To perform a squat, place a chair or ottoman behind you. For balance purposes, stretch out your arms in front of you at shoulder level. With your feet firmly planted on the ground, slowly bring your hips back so your knees bend. Bend your knees so they do not cave in, instead aligning them directly over your foot or pointing slightly outward. When you feel your bum contact the chair or ottoman, push your feet into the floor so your legs extend and you return the standing position.

You should focus on contracting the muscles in your upper leg and feel it from your butt almost to the back of your knee in the rear (glutes and hamstrings), and from above the knee to almost your hip in the front (quadriceps).

2. Side to Sides

For this exercise, you’ll want to put on a pair of sneakers and make sure they are tied up tightly enough. Clear a space on the floor, in the garage, or on the driveway, and arrange some items on the ground between six and 10 feet away from each other. Arrange four or six items in a box shape; then, walk over to one, pick it up, and carry it over to another space. Do a few rotations with sidesteps and regular walking, switching the patterns you move through the box. This will help with balance and agility because you’ll be changing directions and improving lateral mobility.

Tai Chi is also a great way to improve balance, agility, and improve the mind-muscle connection.

Foods That Can Help Improve Balance

As noted, certain nutrients can aid in balance and durability.

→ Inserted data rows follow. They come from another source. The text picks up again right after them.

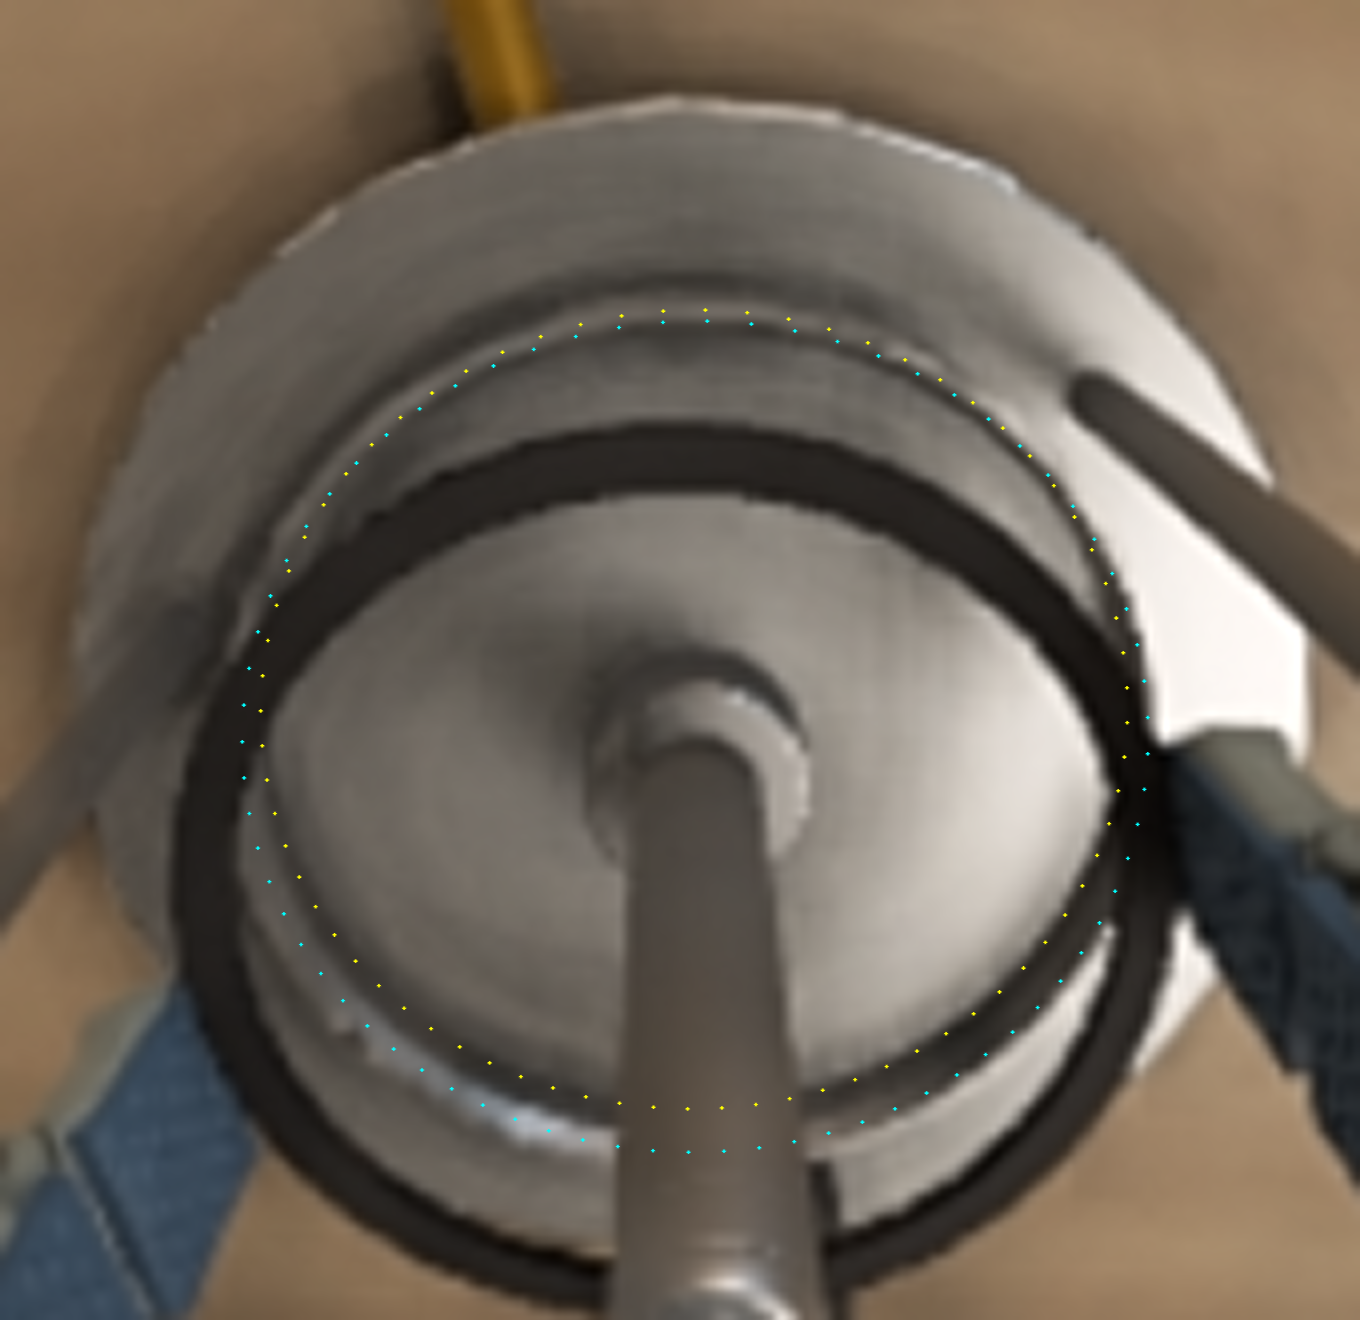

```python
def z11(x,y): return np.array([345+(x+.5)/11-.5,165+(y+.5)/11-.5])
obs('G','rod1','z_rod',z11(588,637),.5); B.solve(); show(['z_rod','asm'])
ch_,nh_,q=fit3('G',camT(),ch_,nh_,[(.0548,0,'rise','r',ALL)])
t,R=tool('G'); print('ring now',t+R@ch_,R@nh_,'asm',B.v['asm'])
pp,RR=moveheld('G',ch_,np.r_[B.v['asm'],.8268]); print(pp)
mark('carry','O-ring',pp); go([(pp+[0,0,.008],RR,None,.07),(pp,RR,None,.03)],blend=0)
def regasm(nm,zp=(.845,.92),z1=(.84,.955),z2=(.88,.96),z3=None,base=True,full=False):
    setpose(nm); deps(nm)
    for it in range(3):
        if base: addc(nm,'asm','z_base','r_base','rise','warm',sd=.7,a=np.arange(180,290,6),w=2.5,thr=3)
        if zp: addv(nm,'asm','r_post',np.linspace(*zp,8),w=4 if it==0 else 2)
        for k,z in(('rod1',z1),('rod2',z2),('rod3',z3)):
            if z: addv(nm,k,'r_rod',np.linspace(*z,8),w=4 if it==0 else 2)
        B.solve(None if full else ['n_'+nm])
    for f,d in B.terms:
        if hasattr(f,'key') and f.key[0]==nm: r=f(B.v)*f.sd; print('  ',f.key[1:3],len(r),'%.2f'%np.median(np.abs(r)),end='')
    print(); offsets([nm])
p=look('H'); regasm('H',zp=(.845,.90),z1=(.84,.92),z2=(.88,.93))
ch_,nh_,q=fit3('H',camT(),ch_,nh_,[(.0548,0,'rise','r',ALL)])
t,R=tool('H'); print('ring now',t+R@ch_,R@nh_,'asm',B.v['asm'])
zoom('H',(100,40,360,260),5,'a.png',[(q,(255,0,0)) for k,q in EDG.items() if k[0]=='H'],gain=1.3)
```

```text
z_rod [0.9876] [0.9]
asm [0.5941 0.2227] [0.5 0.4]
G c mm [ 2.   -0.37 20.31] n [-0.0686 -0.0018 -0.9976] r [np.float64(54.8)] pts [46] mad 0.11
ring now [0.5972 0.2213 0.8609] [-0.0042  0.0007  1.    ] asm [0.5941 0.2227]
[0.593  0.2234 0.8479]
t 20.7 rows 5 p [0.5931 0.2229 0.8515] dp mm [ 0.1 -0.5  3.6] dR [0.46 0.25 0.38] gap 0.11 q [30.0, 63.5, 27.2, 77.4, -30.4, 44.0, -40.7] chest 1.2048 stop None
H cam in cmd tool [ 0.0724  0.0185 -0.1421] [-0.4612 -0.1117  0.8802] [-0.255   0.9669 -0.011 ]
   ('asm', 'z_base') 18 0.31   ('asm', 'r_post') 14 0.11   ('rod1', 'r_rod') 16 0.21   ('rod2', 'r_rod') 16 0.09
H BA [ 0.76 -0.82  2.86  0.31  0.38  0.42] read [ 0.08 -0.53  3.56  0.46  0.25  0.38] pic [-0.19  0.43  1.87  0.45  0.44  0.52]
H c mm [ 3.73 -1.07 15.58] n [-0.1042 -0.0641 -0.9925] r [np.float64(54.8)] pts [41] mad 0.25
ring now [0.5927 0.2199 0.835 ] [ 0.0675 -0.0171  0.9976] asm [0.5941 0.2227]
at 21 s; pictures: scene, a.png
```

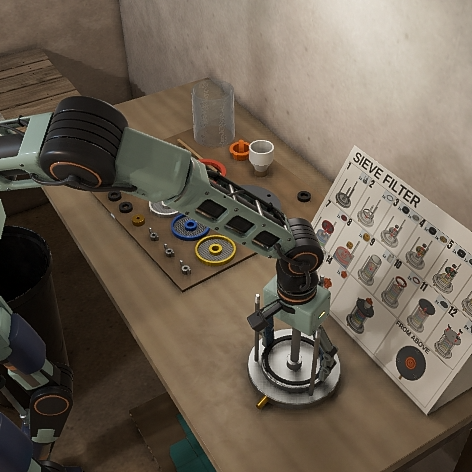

Vitamin D is an important nutrient and is associated with fall risk, so it’s important to make sure you’re getting enough. Because the best source of vitamin D is natural sunlight, it can be very hard to get—especially in cooler temperatures. You can supplement with vitamin D, while also trying to eat foods like

  • Salmon
  • Fortified cereals and grains
  • Fortified orange juice
  • Fortified fish oil supplements

Protein is also highly important to build and maintain muscle mass, while also promoting satiety. Some great sources include:

  • eggsChicken breast
  • Eggs
  • Egg whites
  • Turkey breast
  • Flank steak
  • Wild boar
  • Sirloin steak
  • Game meat
  • Legumes

Doing What You Can to Prevent Falls

A potential fall could be waiting on the other side of every step, and it’s virtually uncontrollable. However, you can do things to regain balance and limit the risk and dangers of a fall. Doing your best to protect yourself from a fall is highly recommended and can provide a number of additional health benefits, too. Lastly, if you do fall, visit your doctor immediately.